Возьмет. Я помогу тебе, неожиданно для себя сказала Вера.
Галя с отчаянностью стукнула себя кулаком по коленке.
А не возьмет плакать буду. Мне, главное, ходить близко. А так-то работы по Москве везде много, давно бы поступила.
Возьмут, убежденно повторила Вера, очень ей понравилась эта девочка, хотя она и разбередила, растревожила сердце.
Галя отвела челку со лба и застенчиво спросила:
Еще сказать, что ли, вам про Таньку?
Это подружка твоя?
Подружка. Она ничего девчонка, только хохотуша и врать любит.
Таня была, оказывается, верной и «старинной» Галиной подругой. Они выросли на одной улице и вместе бежали от немцев по шоссе. Только у Таньки остались в живых и мать и бабушка, даже две бабушки по матери и по отцу. Танька стремилась поступить на ту же фабрику, но делала это, по словам Гали, не от нужды, а из дружбы к Гале и еще потому, что заленилась учиться.
Стемнело, двор обезлюдел и затих, стало холоднее. Галя потянулась, хрустнула пальцами. Вера взяла девочку за руку.
Пойдем, тебе спать пора.
«Покормить, сейчас же покормить! решила она, сжимая холодную и покорную руку Гали. Хлеба у них, наверное, не хватает»
Но едва они вошли в темный коридор, как Галя мягко высвободилась и ускользнула. Вера не посмела остановить ее: больше всего она боялась отпугнуть девочку неосторожным словом.
В своей комнате Вера принялась лихорадочно собирать узелок для Гали и ее бабушки. Сюда она положила подорожники пресные лепешки, потом открыла гардероб и сняла было старенькую свою юбку, но тотчас же застыдилась: люди убежали из горящего города в чем были, разве можно жалеть? И она решила отдать одно из своих летних платьев.
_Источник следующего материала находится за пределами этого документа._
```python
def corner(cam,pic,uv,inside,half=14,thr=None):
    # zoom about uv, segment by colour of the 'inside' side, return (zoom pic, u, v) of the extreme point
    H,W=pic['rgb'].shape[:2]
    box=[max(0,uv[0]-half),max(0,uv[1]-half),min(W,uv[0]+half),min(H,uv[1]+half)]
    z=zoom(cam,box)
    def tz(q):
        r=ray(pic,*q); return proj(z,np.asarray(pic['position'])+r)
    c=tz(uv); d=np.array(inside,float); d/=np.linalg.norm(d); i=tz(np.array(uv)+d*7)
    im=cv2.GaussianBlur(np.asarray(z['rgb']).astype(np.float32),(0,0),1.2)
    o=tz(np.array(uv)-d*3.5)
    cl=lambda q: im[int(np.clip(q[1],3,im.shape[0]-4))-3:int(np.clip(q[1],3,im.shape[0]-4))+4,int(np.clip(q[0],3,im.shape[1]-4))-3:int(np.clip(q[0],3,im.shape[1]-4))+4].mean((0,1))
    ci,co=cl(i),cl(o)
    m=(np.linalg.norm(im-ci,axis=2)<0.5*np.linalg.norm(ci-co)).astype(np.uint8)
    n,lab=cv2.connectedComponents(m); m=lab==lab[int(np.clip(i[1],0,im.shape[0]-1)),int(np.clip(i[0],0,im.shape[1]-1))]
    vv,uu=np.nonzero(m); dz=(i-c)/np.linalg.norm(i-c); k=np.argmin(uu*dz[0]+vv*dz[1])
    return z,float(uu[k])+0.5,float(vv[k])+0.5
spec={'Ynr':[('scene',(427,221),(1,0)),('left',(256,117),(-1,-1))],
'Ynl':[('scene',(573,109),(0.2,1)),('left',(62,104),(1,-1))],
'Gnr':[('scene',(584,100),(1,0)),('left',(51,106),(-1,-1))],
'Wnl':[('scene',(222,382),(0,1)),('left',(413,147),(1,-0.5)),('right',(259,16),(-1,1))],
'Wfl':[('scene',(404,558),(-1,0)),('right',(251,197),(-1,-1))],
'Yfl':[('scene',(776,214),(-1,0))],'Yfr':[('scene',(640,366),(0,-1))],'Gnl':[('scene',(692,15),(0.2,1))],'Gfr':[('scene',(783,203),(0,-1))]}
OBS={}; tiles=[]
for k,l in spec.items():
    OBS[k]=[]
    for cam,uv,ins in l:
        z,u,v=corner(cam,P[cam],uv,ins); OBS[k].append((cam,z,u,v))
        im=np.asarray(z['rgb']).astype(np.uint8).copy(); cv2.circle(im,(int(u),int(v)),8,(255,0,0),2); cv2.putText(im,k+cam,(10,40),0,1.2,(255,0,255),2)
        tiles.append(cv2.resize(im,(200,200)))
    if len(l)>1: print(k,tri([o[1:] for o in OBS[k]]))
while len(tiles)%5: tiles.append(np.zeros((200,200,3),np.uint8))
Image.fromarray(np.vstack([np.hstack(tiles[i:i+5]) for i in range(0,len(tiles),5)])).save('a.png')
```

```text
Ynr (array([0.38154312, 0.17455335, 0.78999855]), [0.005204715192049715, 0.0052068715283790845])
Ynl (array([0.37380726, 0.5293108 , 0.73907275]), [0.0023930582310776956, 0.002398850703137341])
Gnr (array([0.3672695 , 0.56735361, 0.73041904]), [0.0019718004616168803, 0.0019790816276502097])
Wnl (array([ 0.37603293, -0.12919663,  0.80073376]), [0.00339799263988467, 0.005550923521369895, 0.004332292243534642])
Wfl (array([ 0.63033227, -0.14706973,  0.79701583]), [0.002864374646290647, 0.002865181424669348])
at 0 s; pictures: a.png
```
Выйдя с узелком в темный коридор, она остановилась в нерешительности: соседи ее, пожалуй, не возьмут узелка, да еще и обидятся.
Дверь из кухни медленно и широко открылась, и на пороге показалась женщина. Слабый свет, шедший из кухни, освещал ее сзади, и Вера успела только заметить, что она высокая, очень прямая и широкоплечая. Наверное, это и есть бабушка Гали.
Женщина прикрыла дверь, неясно бормоча:
Уснула кормилица моя. Пела-пела, да и уснула.
В руках она держала вязанье: Вера уловила слабое, ритмичное позвякивание спиц.
Бабушка, я ваша соседка, неуверенно сказала она и внезапно добавила: Зайдемте ко мне, бабушка.
«Хорошо еще, что не сунула ей узелок!»
Она торопливо нащупывала скобу своей двери. Бабушка звякала спицами у нее за спиной и что-то неразборчиво и приветливо говорила.
В комнате Вера рассмотрела лицо женщины крупное, темное, еще красивое и исполненное того же холодноватого и твердого достоинства, какое приметно было и в Гале.
Вера подумала, что война, должно быть, разрушила дружную, добрую семью работников. Здесь нужно помогать как-то по-другому, «по-государственному», решила она, проникаясь ощущением силы и спокойствия, какое внушала эта старуха.